Los compuestos farmacéuticamente activos de esta invención pueden procesarse de acuerdo con métodos convencionales de farmacia para producir agentes medicinales para administración a pacientes, incluyendo humanos y otros mamíferos.

Para administración oral, la composición farmacéutica puede estar en la forma de, por ejemplo, una cápsula, un comprimido, una suspensión, o líquido. La composición farmacéutica preferiblemente se hace en la forma de una dosificación unitaria que contiene una cantidad dada del ingrediente activo. Por ejemplo, estas pueden contener una cantidad de ingrediente activo desde alrededor de 1 hasta 2000 mg, preferiblemente desde alrededor de 1 hasta 500 mg, más preferiblemente desde alrededor de 5 hasta 150 mg. Una dosis diaria adecuada para un humano u otro mamífero puede variar ampliamente dependiendo de la afección del paciente y otros factores, pero, una vez de nuevo, puede determinarse usando métodos de rutina.

El ingrediente activo también puede administrarse por inyección como una composición con portadores adecuados incluyendo solución salina, dextrosa, o agua. El régimen de dosificación parenteral diario será desde alrededor de 0.1 hasta alrededor de 30 mg/kg de peso corporal total, preferiblemente desde alrededor de 0.1 hasta alrededor de 10 mg/kg, y más preferiblemente desde alrededor de 0.25 mg hasta 1 mg/kg.

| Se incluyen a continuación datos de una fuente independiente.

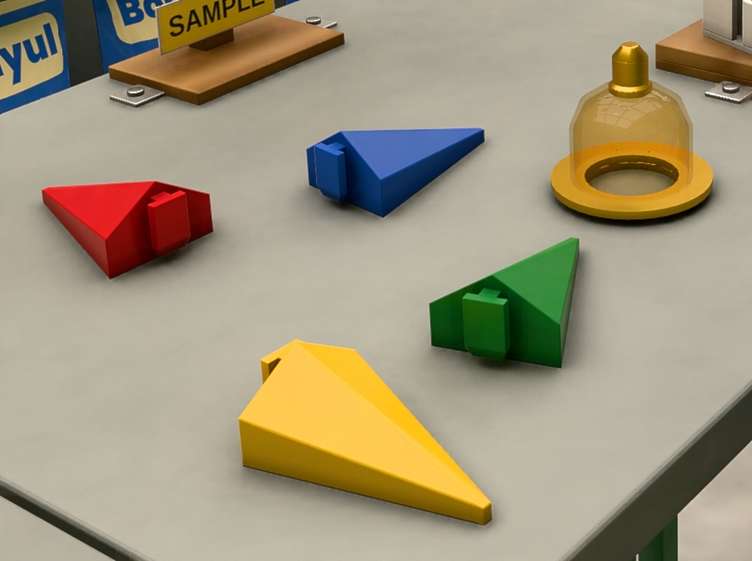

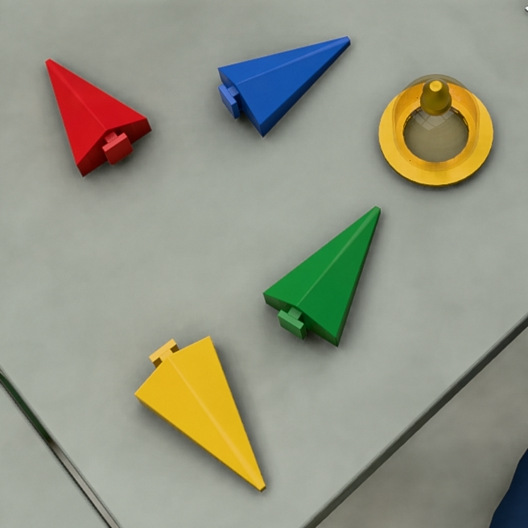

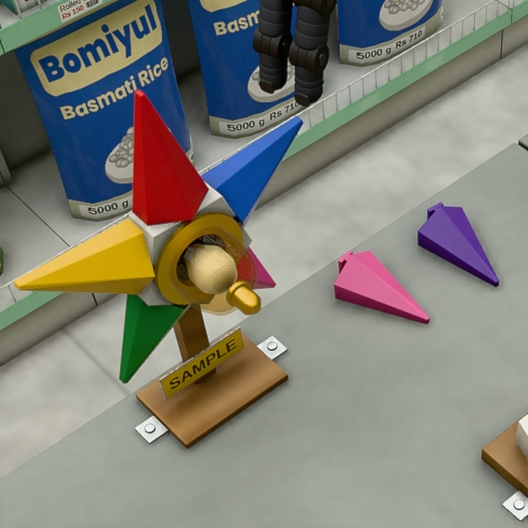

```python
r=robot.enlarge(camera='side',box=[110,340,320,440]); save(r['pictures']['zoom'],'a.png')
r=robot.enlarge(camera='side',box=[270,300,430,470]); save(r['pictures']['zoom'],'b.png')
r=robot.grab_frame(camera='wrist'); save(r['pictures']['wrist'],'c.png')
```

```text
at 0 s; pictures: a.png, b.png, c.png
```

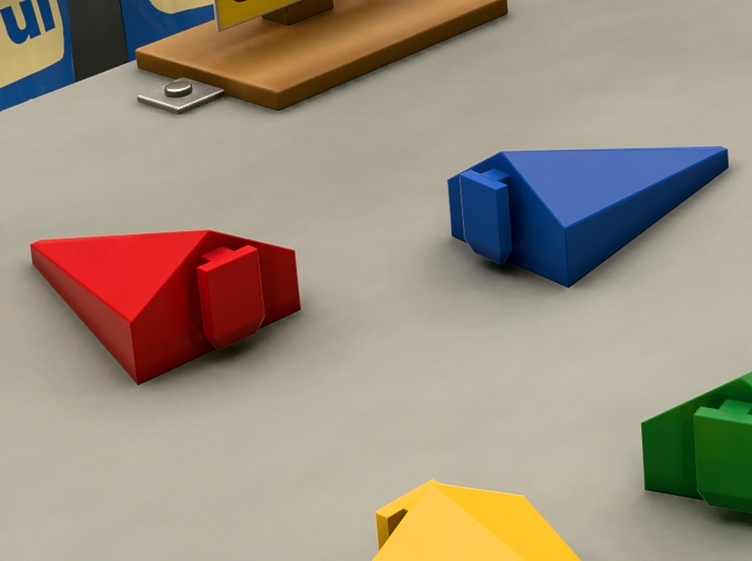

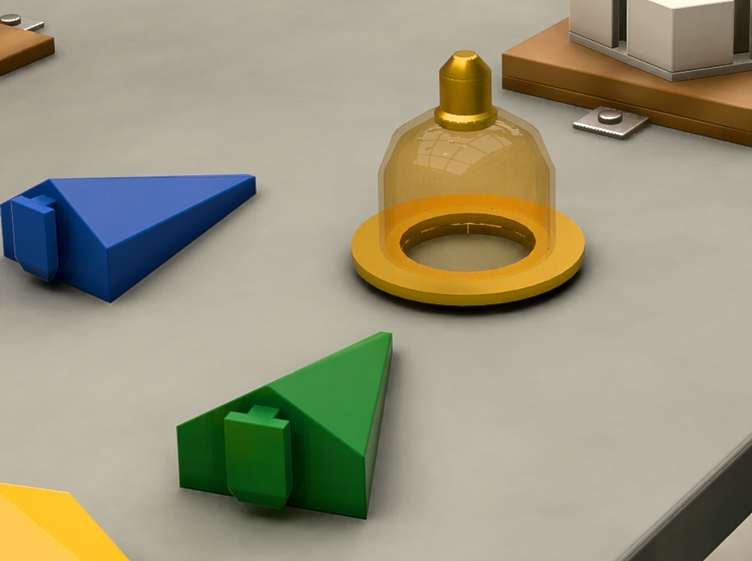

Las preparaciones inyectables, tales como suspensiones oleaginosas o ac. inyectables estériles, pueden formularse de acuerdo a lo conocido se usan agentes de suspensión y agentes de humectación o dispersión adecuados. La preparación inyectable estéril también puede ser una solución o suspensión inyectable estéril en un solvente o diluyente parenteralmente aceptable no tóxico, por ejemplo como una solución en 1,3-butandiol. Entre los vehículos y solventes aceptables que pueden emplearse son agua, solución de Ringer, y solución de cloruro de sodio isotónico. Además, los aceites fijos, estériles se emplean convencionalmente como un solvente o medio de suspensión. Para este propósito cualquier aceite fijo blando puede emplearse, incluyendo mono o diglicéridos sintéticos. Además, los ácidos grasos tales como ácido oleico encuentran uso en la preparación de inyectables.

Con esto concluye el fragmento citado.